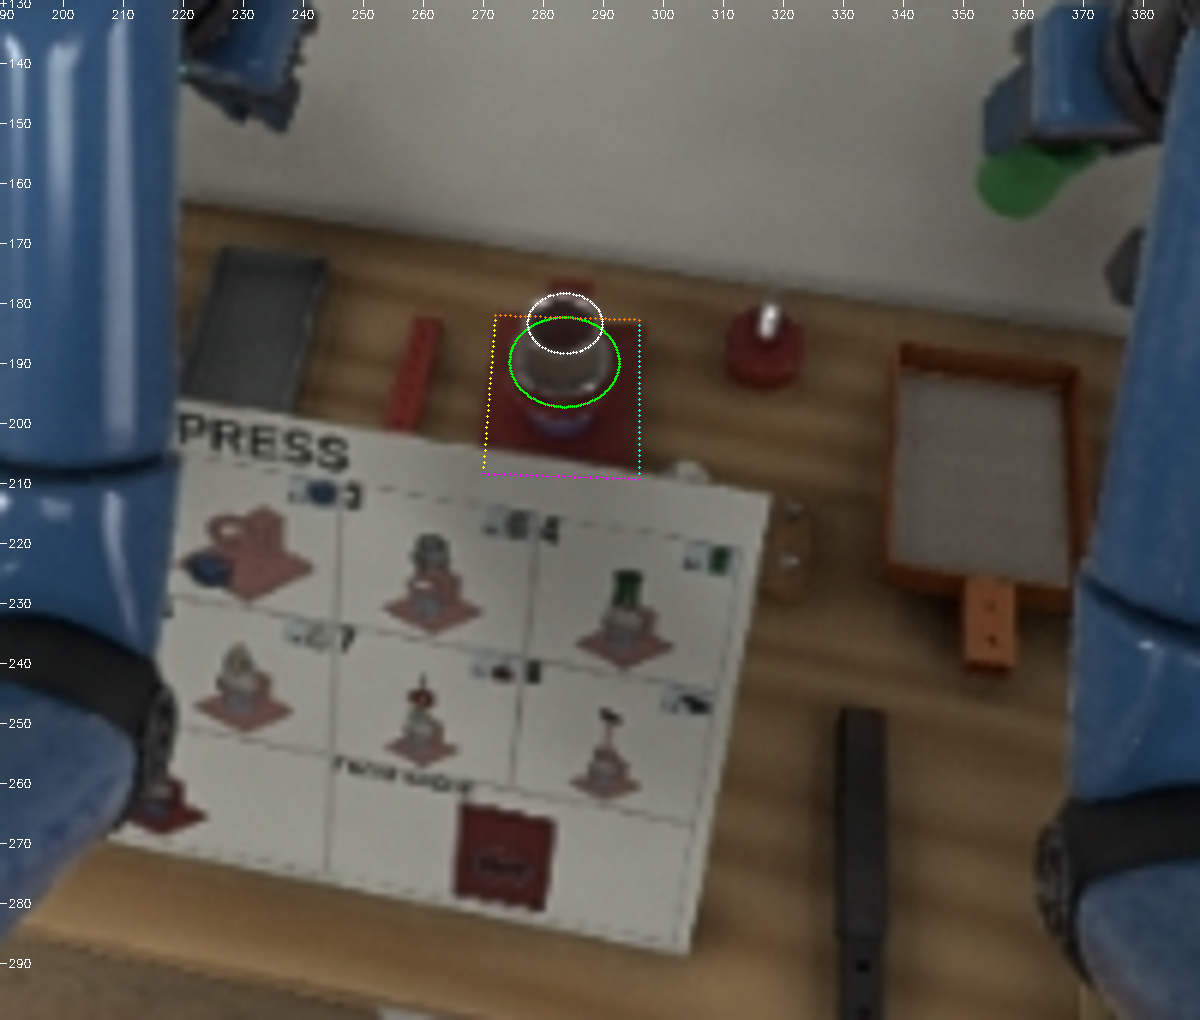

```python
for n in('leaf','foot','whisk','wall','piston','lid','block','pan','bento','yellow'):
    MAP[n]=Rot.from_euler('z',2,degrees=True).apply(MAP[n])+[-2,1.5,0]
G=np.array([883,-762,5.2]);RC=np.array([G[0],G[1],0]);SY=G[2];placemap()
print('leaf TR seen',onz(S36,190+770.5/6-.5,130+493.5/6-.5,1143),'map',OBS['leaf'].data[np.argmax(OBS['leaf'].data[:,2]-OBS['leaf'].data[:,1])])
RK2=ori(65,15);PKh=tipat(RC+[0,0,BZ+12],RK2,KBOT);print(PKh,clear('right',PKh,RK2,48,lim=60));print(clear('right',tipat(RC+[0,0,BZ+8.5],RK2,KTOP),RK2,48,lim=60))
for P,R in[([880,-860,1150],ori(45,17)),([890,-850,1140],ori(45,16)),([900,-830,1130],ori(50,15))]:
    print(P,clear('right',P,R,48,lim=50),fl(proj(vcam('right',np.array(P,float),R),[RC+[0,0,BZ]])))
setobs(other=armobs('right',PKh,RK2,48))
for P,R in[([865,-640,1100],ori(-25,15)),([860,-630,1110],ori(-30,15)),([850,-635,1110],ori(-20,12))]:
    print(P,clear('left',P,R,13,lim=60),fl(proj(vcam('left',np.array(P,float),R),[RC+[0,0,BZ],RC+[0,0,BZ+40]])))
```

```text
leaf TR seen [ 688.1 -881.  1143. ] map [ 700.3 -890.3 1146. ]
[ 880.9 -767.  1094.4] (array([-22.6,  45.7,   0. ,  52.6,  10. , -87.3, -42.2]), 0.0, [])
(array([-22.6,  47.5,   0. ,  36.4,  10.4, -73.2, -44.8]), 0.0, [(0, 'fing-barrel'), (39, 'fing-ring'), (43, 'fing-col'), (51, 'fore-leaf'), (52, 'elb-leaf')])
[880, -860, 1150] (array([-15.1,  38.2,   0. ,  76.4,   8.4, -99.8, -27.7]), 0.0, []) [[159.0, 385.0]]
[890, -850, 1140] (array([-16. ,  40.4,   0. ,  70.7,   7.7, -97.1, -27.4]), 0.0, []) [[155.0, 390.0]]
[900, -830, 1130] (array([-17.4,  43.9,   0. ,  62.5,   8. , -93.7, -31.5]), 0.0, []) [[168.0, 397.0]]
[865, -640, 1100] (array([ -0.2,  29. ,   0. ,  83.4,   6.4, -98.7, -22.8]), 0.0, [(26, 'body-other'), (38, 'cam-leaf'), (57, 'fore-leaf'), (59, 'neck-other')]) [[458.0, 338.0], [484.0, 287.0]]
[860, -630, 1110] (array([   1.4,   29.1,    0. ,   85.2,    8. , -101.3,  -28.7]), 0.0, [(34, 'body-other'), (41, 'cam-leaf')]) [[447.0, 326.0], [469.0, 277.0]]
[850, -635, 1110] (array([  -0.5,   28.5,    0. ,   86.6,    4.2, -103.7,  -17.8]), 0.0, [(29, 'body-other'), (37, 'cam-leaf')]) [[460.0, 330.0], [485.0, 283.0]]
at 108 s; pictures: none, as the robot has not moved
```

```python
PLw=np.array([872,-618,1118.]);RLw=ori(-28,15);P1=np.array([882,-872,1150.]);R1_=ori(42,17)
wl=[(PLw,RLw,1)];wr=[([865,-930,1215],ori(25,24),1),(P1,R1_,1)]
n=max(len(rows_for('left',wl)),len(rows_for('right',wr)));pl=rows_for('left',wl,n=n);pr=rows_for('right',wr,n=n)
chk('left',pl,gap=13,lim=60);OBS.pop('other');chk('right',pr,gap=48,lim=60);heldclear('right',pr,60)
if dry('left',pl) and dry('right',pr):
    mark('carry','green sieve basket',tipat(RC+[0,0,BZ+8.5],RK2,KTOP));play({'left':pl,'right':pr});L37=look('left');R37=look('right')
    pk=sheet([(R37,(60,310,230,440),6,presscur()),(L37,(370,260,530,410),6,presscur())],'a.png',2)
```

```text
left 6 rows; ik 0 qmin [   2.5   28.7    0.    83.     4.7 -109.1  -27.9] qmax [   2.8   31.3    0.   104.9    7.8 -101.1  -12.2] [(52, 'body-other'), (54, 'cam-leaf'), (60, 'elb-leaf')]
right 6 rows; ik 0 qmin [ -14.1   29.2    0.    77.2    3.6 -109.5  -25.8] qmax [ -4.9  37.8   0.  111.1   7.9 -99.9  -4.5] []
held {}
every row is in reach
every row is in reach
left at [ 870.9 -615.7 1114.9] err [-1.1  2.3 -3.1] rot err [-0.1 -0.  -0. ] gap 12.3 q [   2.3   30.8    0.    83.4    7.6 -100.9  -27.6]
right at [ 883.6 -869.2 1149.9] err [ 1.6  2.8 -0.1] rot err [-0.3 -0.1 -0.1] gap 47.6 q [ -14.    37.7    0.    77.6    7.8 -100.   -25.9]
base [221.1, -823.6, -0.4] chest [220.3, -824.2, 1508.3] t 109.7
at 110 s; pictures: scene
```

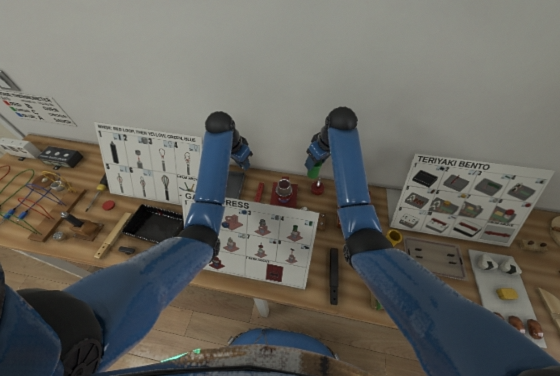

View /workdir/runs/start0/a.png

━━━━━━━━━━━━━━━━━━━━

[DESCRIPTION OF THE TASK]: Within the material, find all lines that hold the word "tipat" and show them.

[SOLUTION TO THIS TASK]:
RK2=ori(65,15);PKh=tipat(RC+[0,0,BZ+12],RK2,KBOT);print(PKh,clear('right',PKh,RK2,48,lim=60));print(clear('right',tipat(RC+[0,0,BZ+8.5],RK2,KTOP),RK2,48,lim=60))
    mark('carry','green sieve basket',tipat(RC+[0,0,BZ+8.5],RK2,KTOP));play({'left':pl,'right':pr});L37=look('left');R37=look('right')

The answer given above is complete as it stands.